Amid rising inflation, vigilance holds the key

In recent weeks, there has been much concern over the direction of inflation in the economy and the implications for monetary policy. Last week, when the Monetary Policy Committee kept interest rates unchanged, the RBI pegged inflation at 5.1 per cent for the year, up from its earlier assessment of 4.6 per cent. For the first quarter, it had projected 4.2 per cent. The latest data from the National Statistics Office show that while retail inflation edged slightly upwards to 3.93 per cent in May, from 3.48 per cent in April, it was marginally lower than expectations. This also puts inflation in the quarter so far at 3.7 per cent, slightly lower than the central bank’s expectation. Food inflation rose to 4.78 per cent, up from 4.2 per cent the month before, with tomatoes and ginger seeing a sharp surge. With weak rainfall delaying kharif planting, the outlook in this category is uncertain. In the non-food category, the rise in energy prices at the retail level (petrol, diesel, commercial LPG cylinders) seems to be reflecting in transportation — of goods and personal vehicles — and restaurants. Energy price adjustments are continuing — recently, domestic LPG prices were raised by Rs 29. Prices of other key inputs are expected to continue feeding inflationary pressures, while supply-chain and energy disruptions pose upside risks. Household inflation expectations are also firming up, with three-month and one-year-ahead expectations rising by 80 basis points and 50 basis points respectively. The global environment continues to be in flux. On Thursday, the European Central Bank raised interest rates by 25 basis points amid concerns that the energy shock is beginning to spill over into the larger economy. Other central banks — the US Federal Reserve and the Bank of England — are scheduled to hold meetings next week. In the US, consumer prices rose at an annual rate of 4.2 per cent, complicating matters for the new Fed chair. The  MPC’s next meeting will be in August. By then, there will probably be some indication of the flows being mopped up through the FCNR (B) route. Another month of price data will also be available, and there will be some clarity over the underlying growth momentum. These will shape the MPC’s decision.

Key GK Takeaways for CLAT
  • 1On the institutional-governance front, the Monetary Policy Committee was created by the Finance Act, 2016, which amended the Reserve Bank of India Act, 1934, and is the statutory body that sets the policy repo rate. The six-member committee has three RBI members, including the Governor as chair with a casting vote, and three external members appointed by the Centre. Its legal mandate is to keep Consumer Price Index inflation at four per cent within a tolerance band of plus or minus two per cent.

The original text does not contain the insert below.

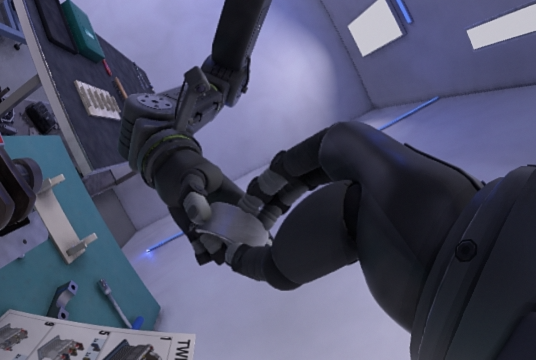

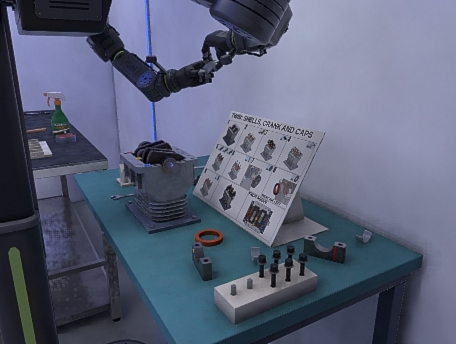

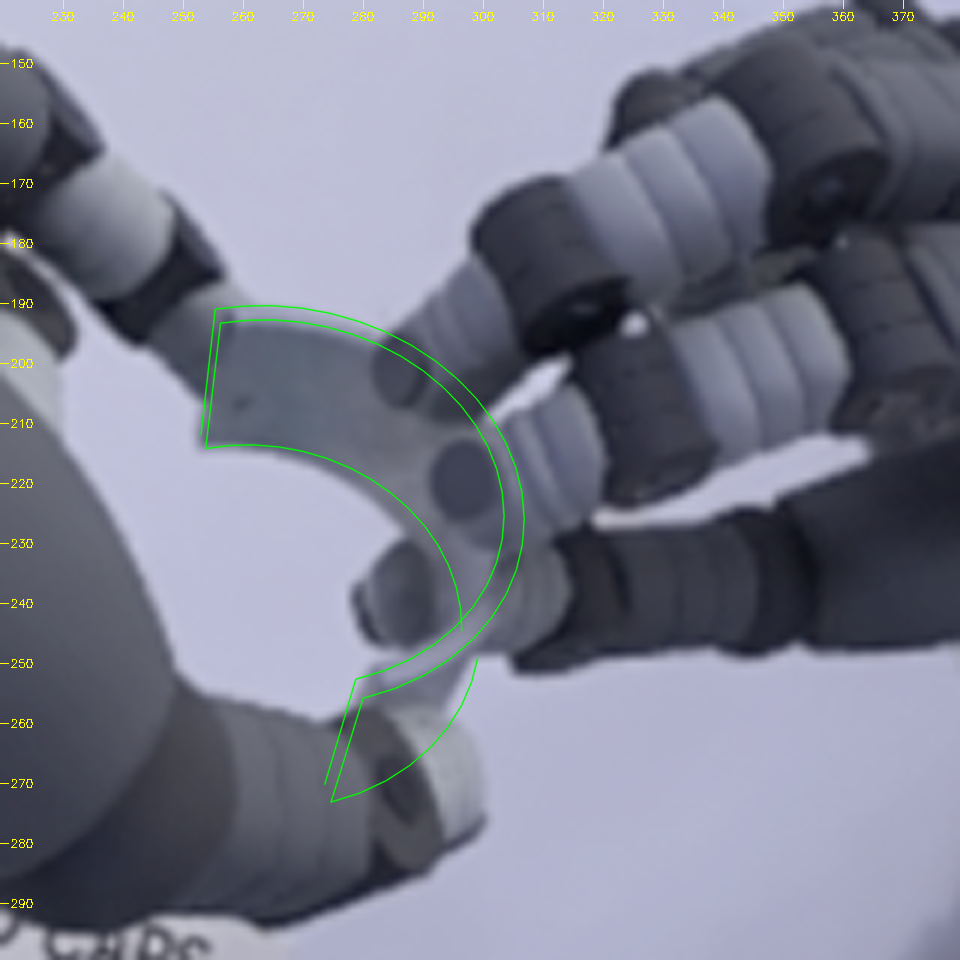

  • 2On the domestic-policy and global front, the editorial situates India's inflation within a synchronised tightening by major central banks, including the European Central Bank, the United States Federal Reserve and the Bank of England. Imported inflation through crude oil and a depreciating rupee links domestic prices to global energy markets and geopolitical shocks. India's flexible inflation-targeting framework, adopted in 2016 on the recommendation of the Urjit Patel Committee, anchors expectations even as external conditions remain in flux.
  • 3Legally and procedurally, the RBI's inflation-targeting mandate is enshrined in Section 45ZA of the amended RBI Act, and if average inflation breaches the two-to-six per cent band for three consecutive quarters, the central bank must submit a written report to the government explaining the failure. The FCNR (B) deposit route the editorial mentions, governed by the Foreign Exchange Management Act, 1999, allows banks to mobilise foreign-currency deposits from non-resident Indians, influencing liquidity and the exchange rate.
  • 4Economically, the editorial offers precise numbers: headline retail inflation at 3.93 per cent in May against 3.48 per cent in April, food inflation at 4.78 per cent, and the RBI's full-year projection lifted to 5.1 per cent from 4.6 per cent. Household one-year-ahead inflation expectations firmed by 50 basis points and three-month expectations by 80 basis points. With the four per cent target, real interest rates remain modestly positive, giving the committee limited room before growth concerns force a rate cut.